Twice this year it is reported that Romania nearly suffered a complete electrical power outage. Grid operators in Romania say the cause is that the country is that “no investments were made in the power plants”, and that therefore electrical generation capacity is not enough. The grid operators are planning to make some large scale investments, to replace old coal fired power plants with new gas fired plants, and to add two new nuclear reactors at the country’s existing nuclear power complex.
According to a Romania-Insider report (referring in turn to a Profit.ro report), Romania has a total installed capacity of over 24,000 MW of electricity generation. However the actual net production capacity is around 16,000 MW. The difference, about 8,000 MW, is plants that aren’t producing at all (down for repairs, etc) or are intermittent resources like solar and wind parks.
One of the two near-blackouts was last Winter – the cold weather surely caused high electricity demand. The other was a few days ago when one of the reactors at the Cernavoda complex was shut down due to technical problems.
Of course there are times of high demand, and times when resources go offline. Any electrical grid needs to have spare capacity to handle such issues. At the same time electricity demand grows because of increasing population and economic activity, as well as the retirement of old generation plants. Therefore grid operators regularly plan new generating plants, and are always balancing various needs to select the best technology to deploy.
Any electricity grid operator faces this problem. We’re focusing on Romania as a convenient example.
Why do we say at the top that adding solar or wind power would help? While solar and wind power is ultra-clean low emissions, they are intermittent and therefore cannot be counted on for every moment of need. To solve for that energy storage systems are required, of course. But that still doesn’t explain what we said at the top.
There is a financing issue with adding natural gas or nuclear power plants to an electricity grid. Such systems are large, hundreds of megaWatts at a time, and a high cost, billions of euros at a time, and therefore require big-scale financing and planning horizons.
Adding a large electricity plant to an electricity grid means there will be a capacity overshoot, as shown in the left-hand-side of this image. That shiny new gas-fired electricity plant is probably as clean as you can get with fossil fuels, but it is more generating capacity than is needed right away. Instead the grid operators trust that over the coming years electricity demand will grow enough to use up the newly added generating capacity.
By contrast solar, and wind, and energy storage can be added in much smaller increments, as shown in the right-hand-side of this image. Where a gas-fired or nuclear plant must be sized for hundreds of megaWatts, solar arrays or wind turbines are a few megaWatts apiece and can be added at lower cost as the real need is demonstrated.
Because the energy resources are added in smaller increments a region electing to use solar+wind+batteries can more nimbly react to changing electricity demands.
What if a region builds an expensive nuclear reactor or two, but electricity demand does not grow as expected? That region is stuck paying for an expensive reactor without the demand required to pay for it. By contrast installing a solar or wind plant is very easy. The cost is low, making it easier to get financing, and adding a few megaWatts here or there around the grid is relatively fast and easy. A grid-scale energy storage system is even easier, since it can be as easy as installing an equipment pad next to a substation. Some even suggest the feasibility of redeploying energy storage systems by truck depending on changing usage patterns.

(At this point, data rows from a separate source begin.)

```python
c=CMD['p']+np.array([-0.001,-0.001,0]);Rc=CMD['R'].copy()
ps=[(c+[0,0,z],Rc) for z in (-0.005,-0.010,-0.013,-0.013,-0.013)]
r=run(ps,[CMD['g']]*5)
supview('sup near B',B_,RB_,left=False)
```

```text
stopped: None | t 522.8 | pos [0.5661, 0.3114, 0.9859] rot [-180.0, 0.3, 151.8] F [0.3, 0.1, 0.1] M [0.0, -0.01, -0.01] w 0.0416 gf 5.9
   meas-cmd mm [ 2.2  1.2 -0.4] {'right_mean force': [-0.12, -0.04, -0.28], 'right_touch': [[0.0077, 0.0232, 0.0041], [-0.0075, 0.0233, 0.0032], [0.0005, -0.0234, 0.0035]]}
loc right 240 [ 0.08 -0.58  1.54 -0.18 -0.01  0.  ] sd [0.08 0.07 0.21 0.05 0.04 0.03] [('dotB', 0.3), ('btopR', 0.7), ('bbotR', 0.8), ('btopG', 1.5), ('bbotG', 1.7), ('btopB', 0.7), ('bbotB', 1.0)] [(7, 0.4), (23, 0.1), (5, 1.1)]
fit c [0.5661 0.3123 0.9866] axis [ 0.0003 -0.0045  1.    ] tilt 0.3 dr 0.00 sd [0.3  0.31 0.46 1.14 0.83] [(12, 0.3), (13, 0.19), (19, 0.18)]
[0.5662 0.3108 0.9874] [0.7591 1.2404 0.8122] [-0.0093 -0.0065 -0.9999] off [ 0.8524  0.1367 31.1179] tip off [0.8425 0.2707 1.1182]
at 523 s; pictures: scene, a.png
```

That’s a nice theoretical story, but this piece of news is a discussion about the electricity grid in Romania. From reading the referenced articles some issues stand out making it look unlikely for Romania to follow the advice presented here.
For example the primary source in the Profit.ro article is a Board Member of OMV Petrom. As the name Petrom implies, this is a fossil fuel producer in Romania. Hence it appears electricity generation in that country is largely under the control of fossil fuel interests, despite there being excellent an wind energy resource in the area near the Danube Delta, and excellent solar capability elsewhere in the country as shown by the map at the top of this article.